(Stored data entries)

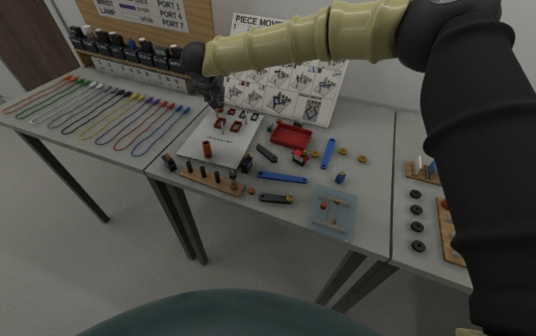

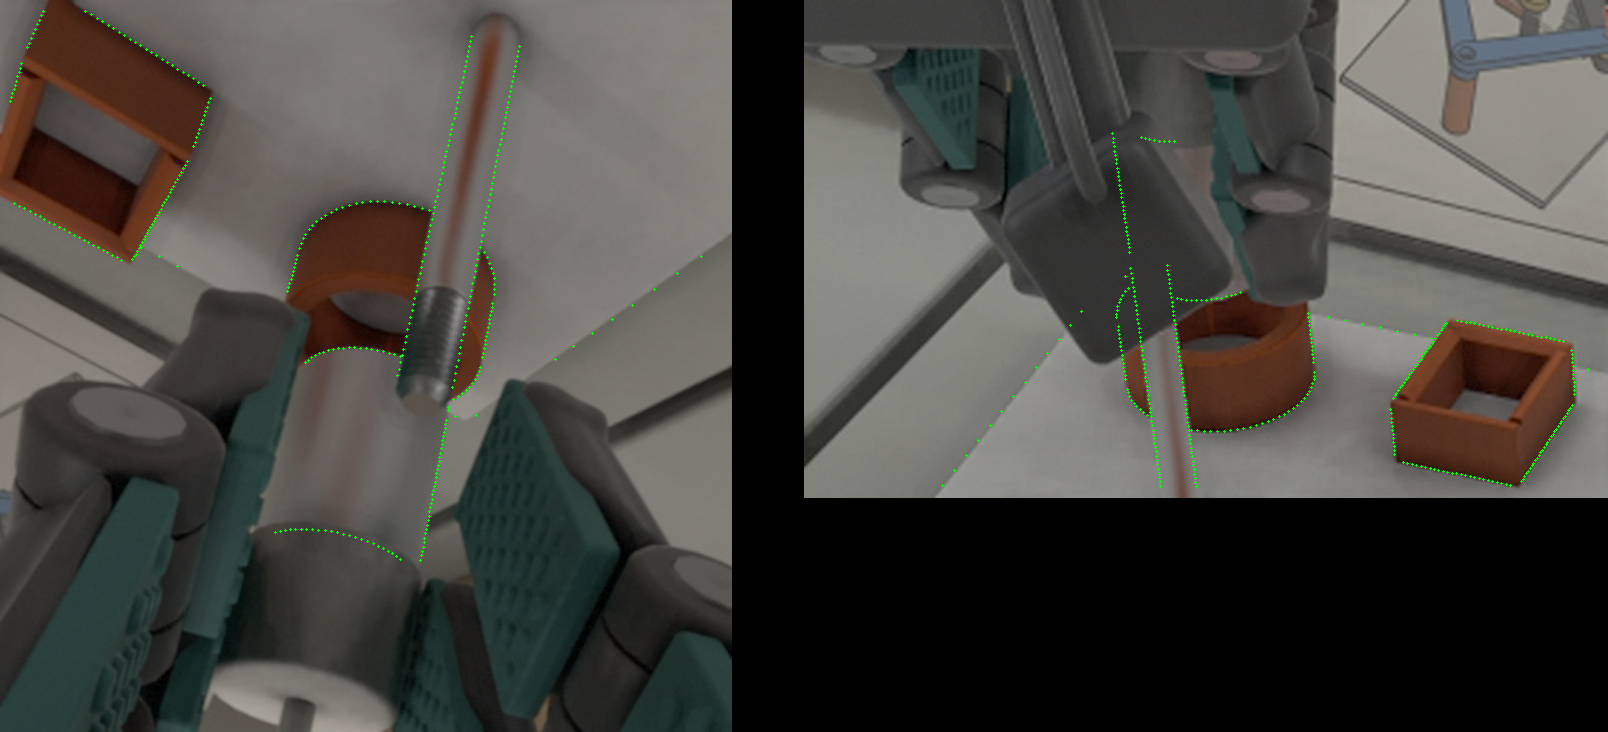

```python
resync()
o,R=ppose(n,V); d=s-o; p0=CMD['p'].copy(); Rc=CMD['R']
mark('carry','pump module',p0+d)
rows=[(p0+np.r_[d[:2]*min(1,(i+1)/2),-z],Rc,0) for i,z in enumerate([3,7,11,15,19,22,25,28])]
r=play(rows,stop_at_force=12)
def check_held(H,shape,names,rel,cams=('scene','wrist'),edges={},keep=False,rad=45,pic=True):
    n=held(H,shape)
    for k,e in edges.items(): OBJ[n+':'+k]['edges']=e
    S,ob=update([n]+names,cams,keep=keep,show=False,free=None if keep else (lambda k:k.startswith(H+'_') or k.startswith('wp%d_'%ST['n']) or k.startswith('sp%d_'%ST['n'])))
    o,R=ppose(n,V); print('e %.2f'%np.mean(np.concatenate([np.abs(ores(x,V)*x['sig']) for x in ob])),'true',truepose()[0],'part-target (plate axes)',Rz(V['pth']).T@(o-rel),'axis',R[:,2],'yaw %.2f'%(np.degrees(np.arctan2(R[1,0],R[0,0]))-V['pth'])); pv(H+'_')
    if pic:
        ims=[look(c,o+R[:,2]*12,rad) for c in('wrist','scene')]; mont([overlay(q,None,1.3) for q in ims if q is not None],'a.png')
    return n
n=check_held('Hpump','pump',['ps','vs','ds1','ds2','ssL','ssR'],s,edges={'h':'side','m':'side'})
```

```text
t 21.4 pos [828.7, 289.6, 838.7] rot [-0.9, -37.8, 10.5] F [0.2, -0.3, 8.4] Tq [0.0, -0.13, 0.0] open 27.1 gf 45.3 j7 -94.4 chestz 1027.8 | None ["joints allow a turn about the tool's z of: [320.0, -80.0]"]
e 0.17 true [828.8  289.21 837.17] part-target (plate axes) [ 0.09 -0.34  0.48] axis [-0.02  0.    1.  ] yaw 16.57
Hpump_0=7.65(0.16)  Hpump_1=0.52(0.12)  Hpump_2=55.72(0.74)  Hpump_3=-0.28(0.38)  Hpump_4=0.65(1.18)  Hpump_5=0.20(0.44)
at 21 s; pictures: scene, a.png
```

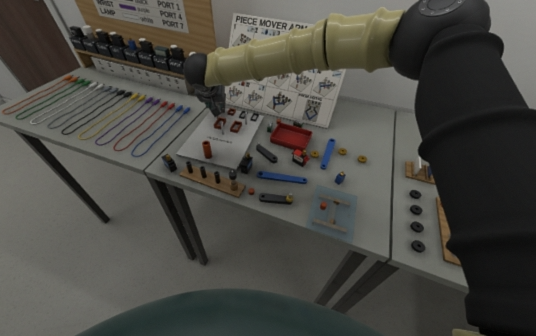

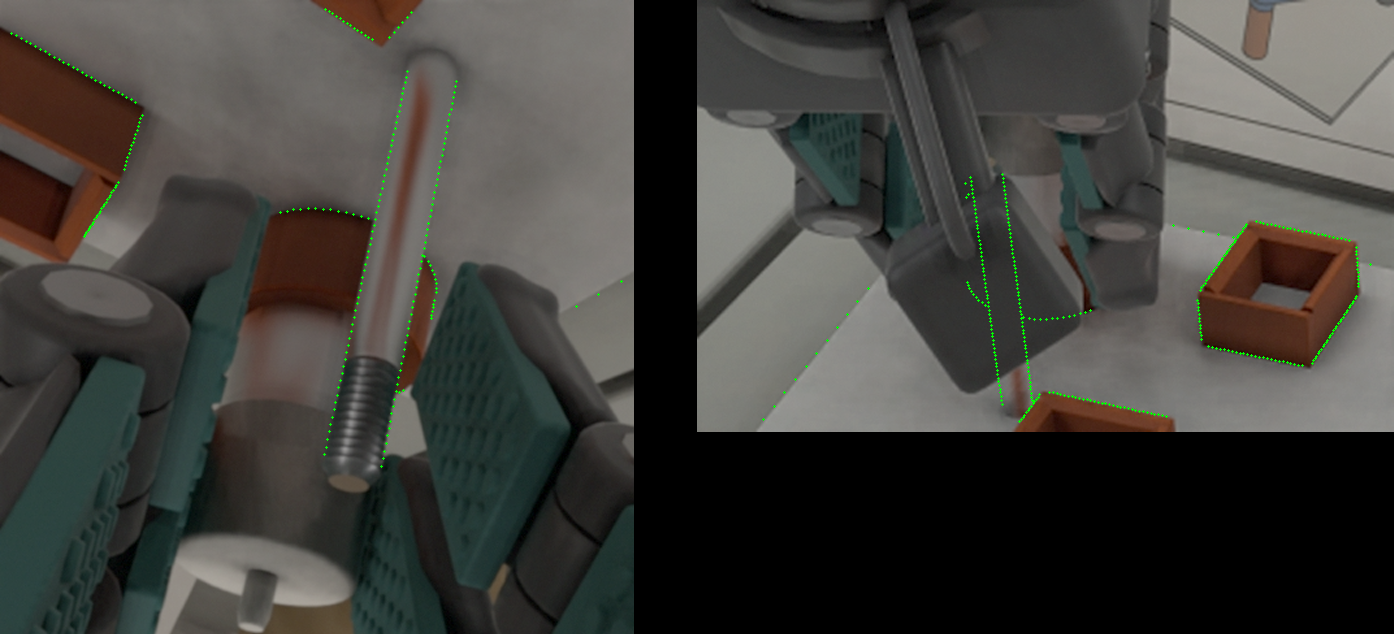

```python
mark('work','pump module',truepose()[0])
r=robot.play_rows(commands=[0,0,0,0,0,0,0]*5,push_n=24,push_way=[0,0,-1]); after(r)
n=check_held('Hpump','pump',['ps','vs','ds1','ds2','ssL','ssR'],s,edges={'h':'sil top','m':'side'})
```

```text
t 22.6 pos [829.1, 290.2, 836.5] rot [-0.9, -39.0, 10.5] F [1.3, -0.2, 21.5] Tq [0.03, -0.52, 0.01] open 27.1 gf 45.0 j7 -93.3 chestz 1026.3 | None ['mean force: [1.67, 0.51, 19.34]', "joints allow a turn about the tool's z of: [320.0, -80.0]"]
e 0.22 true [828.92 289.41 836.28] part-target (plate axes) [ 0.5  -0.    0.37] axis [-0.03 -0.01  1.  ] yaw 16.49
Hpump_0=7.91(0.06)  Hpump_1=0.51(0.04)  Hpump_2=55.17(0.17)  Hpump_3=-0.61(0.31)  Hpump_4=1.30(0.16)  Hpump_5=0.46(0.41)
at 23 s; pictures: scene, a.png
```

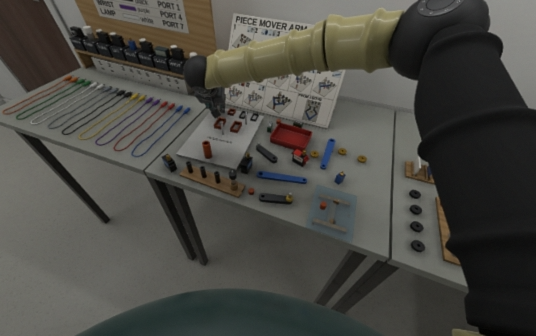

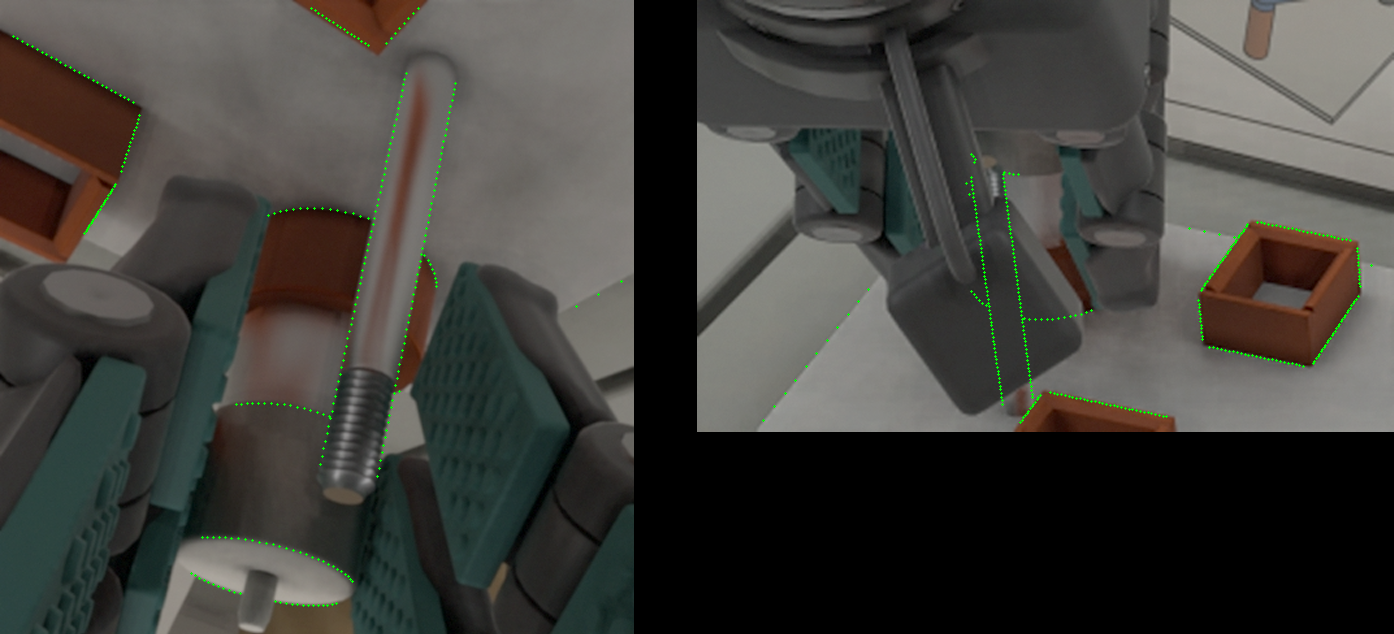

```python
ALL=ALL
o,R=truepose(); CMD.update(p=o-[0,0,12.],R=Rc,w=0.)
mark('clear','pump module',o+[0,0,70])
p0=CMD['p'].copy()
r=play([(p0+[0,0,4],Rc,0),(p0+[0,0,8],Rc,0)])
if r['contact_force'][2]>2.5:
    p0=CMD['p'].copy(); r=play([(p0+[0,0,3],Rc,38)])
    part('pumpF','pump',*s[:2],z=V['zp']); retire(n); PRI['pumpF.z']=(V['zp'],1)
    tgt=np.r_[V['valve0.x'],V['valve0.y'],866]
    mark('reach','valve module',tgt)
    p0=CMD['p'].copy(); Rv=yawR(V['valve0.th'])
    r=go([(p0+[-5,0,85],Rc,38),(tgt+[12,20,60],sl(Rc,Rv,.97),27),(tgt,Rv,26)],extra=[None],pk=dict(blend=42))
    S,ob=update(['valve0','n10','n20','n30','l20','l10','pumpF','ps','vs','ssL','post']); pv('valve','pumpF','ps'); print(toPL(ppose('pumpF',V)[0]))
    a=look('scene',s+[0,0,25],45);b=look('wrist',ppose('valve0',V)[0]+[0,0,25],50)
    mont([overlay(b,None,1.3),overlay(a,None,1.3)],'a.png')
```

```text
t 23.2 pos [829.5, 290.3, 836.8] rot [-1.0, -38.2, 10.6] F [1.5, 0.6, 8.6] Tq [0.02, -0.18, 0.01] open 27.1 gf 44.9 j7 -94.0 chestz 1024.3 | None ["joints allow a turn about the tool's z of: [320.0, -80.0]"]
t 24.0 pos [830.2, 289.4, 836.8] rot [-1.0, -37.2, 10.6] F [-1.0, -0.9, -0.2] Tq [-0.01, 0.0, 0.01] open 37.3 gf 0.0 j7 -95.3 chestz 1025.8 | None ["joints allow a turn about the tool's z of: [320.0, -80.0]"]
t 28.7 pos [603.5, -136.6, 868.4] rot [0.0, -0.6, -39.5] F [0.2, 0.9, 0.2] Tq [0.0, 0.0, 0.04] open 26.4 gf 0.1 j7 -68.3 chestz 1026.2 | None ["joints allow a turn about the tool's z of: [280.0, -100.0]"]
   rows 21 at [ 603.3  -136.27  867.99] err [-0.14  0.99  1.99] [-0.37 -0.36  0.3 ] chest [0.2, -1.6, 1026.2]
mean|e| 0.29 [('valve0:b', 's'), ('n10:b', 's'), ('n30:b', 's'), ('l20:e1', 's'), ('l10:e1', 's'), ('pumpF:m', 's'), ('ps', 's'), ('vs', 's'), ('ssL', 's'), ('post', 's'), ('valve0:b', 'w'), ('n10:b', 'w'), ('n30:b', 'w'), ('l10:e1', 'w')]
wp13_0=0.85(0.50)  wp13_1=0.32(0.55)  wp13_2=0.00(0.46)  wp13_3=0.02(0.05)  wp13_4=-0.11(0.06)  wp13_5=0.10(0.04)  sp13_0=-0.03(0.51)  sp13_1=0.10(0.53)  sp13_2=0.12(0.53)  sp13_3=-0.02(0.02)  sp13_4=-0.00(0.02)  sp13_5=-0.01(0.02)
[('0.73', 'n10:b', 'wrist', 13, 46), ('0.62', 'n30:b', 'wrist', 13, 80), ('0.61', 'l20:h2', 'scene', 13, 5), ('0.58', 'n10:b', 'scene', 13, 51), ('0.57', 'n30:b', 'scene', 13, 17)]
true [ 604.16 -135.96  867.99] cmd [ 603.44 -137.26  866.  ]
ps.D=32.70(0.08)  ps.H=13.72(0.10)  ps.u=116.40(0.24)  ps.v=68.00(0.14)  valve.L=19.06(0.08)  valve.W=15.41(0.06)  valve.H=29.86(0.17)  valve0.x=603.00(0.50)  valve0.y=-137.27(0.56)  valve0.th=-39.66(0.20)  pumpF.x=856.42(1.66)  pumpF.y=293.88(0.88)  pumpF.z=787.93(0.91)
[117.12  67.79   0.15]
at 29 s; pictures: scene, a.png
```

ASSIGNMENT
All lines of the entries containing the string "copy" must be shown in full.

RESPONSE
o,R=ppose(n,V); d=s-o; p0=CMD['p'].copy(); Rc=CMD['R']
p0=CMD['p'].copy()
    p0=CMD['p'].copy(); r=play([(p0+[0,0,3],Rc,38)])
    p0=CMD['p'].copy(); Rv=yawR(V['valve0.th'])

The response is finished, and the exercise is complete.